Avengers’ ultimate showdown
Superheroes band together in basic but busy plot
(6) AVENGERS INFINITY WAR. Directed by: Anthony Russo, Joe Russo. Starring: Robert Downey Jr, Chris Hemsworth, Mark Ruffalo, Chris Evans, Scarlett Johansson, Benedict Cumberbatch. Reviewed by: Tim Robey.
AFTER the origin stories, the sequels sliding all over the quality spectrum, one Civil War ,a
Ragnarok, an Age of Ultron and a gazillion buckets of popcorn sold the world over, the Marvel Cinematic Universe ascends to a state of supernova in Avengers: Infinity War.
This is the one with every thus-far established Marvel champion thrown in for the hell of it: not just all the pre-existing Avengers but some freshly fledged reinforcements such as Chadwick Boseman’s Black Panther, Benedict Cumberbatch’s Doctor Strange and Tom Holland’s new Spider-Man.
If there were a Marvel superhero called Kitchen Sink he’d also be in it and not looking forward to the washing up.
In fact, not every possible character makes an appearance, but on this, as on the fates of the featured many, no more must be said: such is Marvel’s feisty war against spoilers.
For the original triumvirate – Robert Downey Jr’s Iron Man, to other jokes and memes fly around as frenetically as all the whizzy projectiles hurled down from distant planets.
Organisationally the movie has a struggle on its hands not to seem like the contents of a toy chest simply chucked down the stairs, with all the chaos of limbs and accessories that implies.
The villain, against whom every one of these galactic guardians is arrayed, is Josh Brolin’s Thanos, and he needs to be a huge, huge deal or the film can’t work: if this lot have handled anything remotely his equal before, there’s hardly the need for such an all-points call-up.
Lo and behold, he has fairly comprehensive plans for pulverising the known universe, using a gauntlet into which six different jewels known as Infinity Stones first need placing, each one distinctly enhancing his power in battle.
Close observers of Marvel lore will already know where every one of these coloured rocks is to be tracked down – one is embedded in the forehead of Vision (Paul Bettany).
Given the vast scale the Russos are working on, resorting to your typical collect-the-gems plot game seems disappointingly basic, but there’s a thornier problem with Thanos in general: he’s a huge hulk of a being, twice human size, but the effects job on Brolin thwarts his usual authority as an actor.
He can’t scan as a profound adversary, more like some outsize ogre-thug beamed in from World of Warcraft.
A subplot involving his adopted daughter Gamora (Zoë Saldana), whom he kidnaps away from her Guardians of the Galaxy cohorts, labours to give him depth, but you feel the effort and these are the stodgiest scenes.
Thank heavens, then, for his skull-faced wizardy sidekick, Ebony Maw (Tom Vaughan-Lawlor), who drawls his dialogue with a campy British accent and glides around manipulating rubble with his unnerving fingers.

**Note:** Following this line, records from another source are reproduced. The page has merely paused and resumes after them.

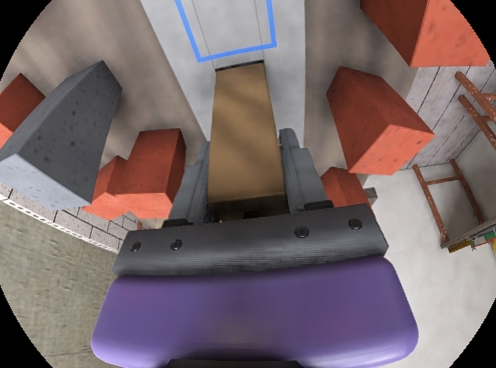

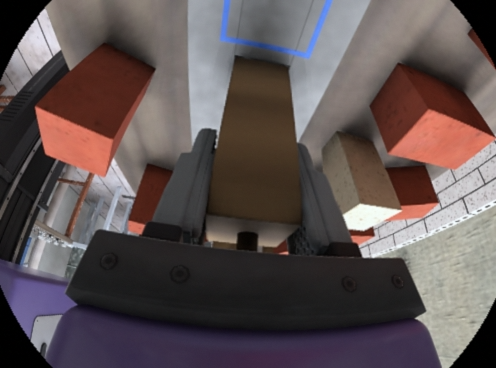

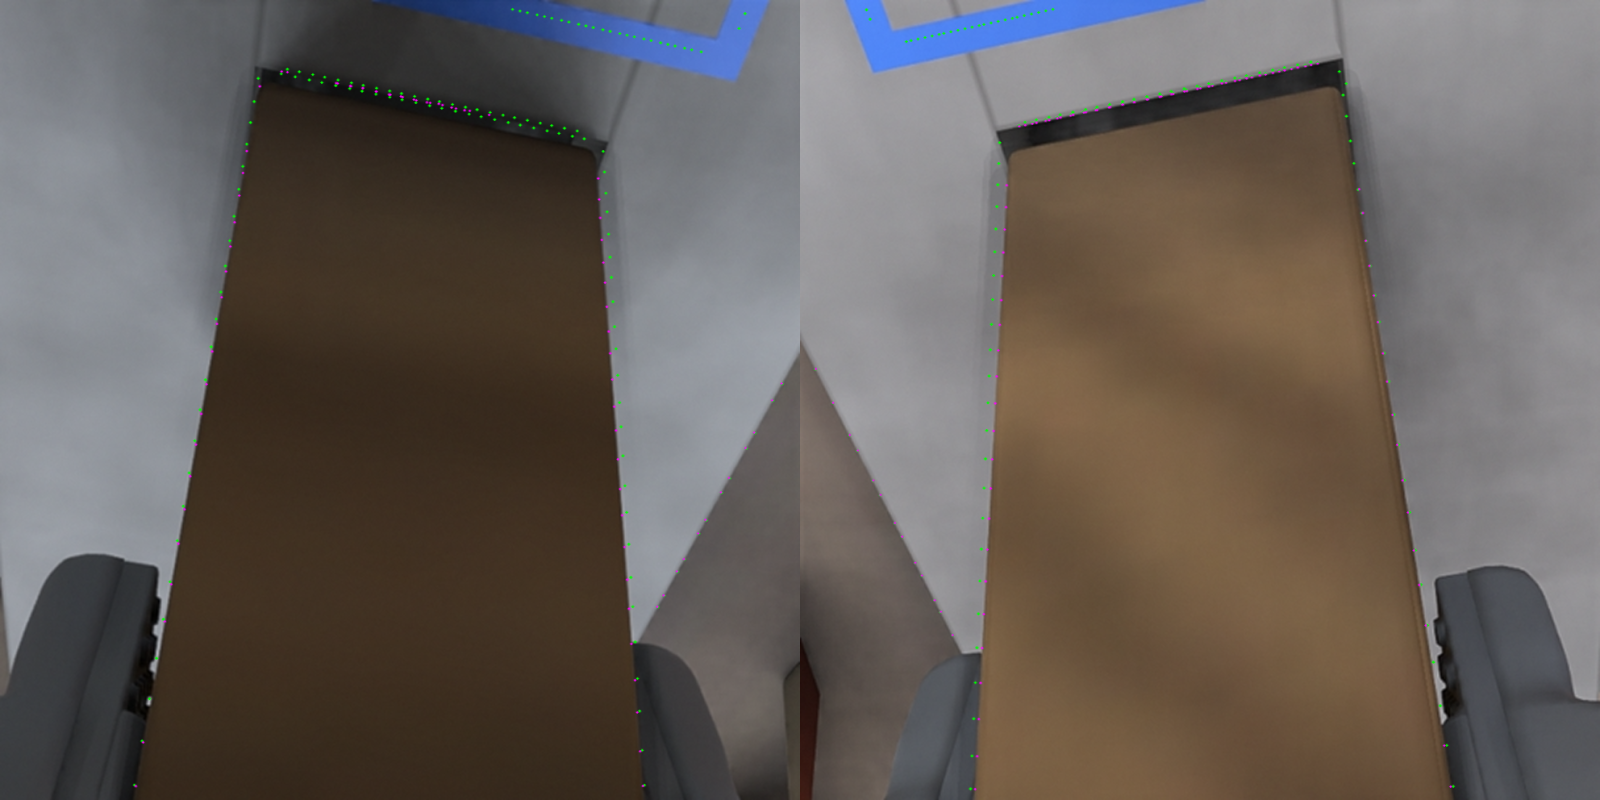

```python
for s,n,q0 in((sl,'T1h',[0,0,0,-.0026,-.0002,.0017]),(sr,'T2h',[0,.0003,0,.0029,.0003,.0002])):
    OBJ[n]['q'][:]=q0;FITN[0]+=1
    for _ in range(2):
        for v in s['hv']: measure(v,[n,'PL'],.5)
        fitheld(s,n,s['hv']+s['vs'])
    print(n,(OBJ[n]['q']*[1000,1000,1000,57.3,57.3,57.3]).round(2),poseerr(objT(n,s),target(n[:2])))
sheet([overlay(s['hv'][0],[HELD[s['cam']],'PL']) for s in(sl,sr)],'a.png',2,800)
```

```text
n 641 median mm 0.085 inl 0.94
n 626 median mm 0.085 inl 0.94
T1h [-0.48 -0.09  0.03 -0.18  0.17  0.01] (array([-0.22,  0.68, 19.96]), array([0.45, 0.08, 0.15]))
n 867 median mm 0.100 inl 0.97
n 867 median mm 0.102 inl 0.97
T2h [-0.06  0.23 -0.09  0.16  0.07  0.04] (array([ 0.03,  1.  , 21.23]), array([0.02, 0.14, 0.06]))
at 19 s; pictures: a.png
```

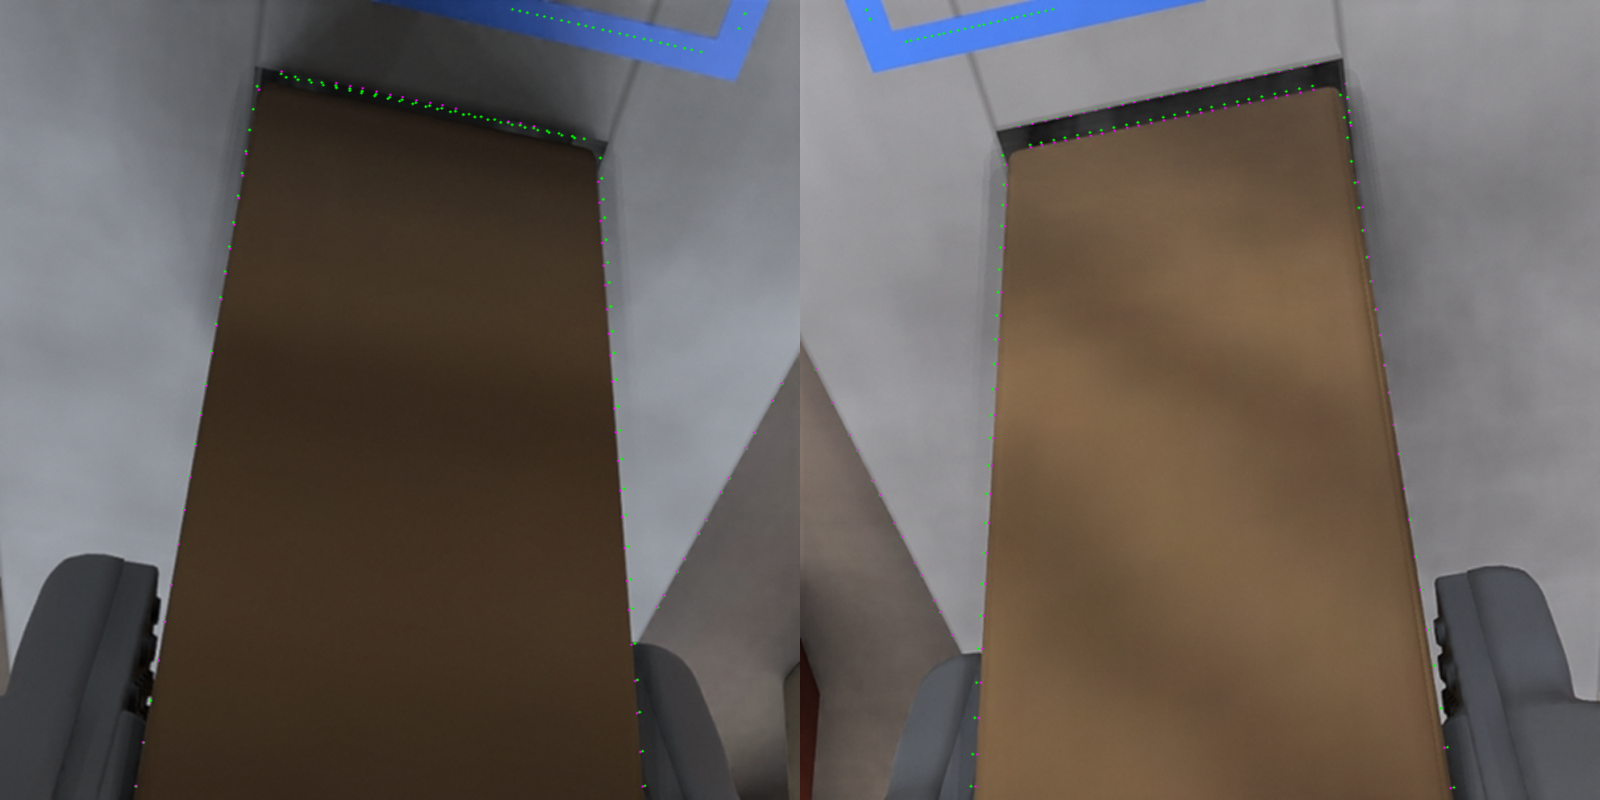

The movie could do with more of him.
The Russos are on much firmer ground pitting their good guys against each other – for comedy or friction – than pushing any of them up against Thanos.
Such is the profusion of lately added characters that plenty of them haven’t met yet, and these introductions are reliably good value: the best line in the film, just about, is simply Captain America saying his own name.
Death rears its head as something even Avengers might legitimately fear, but it says a lot about this film that one mid-ranking character actually dies twice, and the options for resurrection by the end are almost too multitudinous to get your head around.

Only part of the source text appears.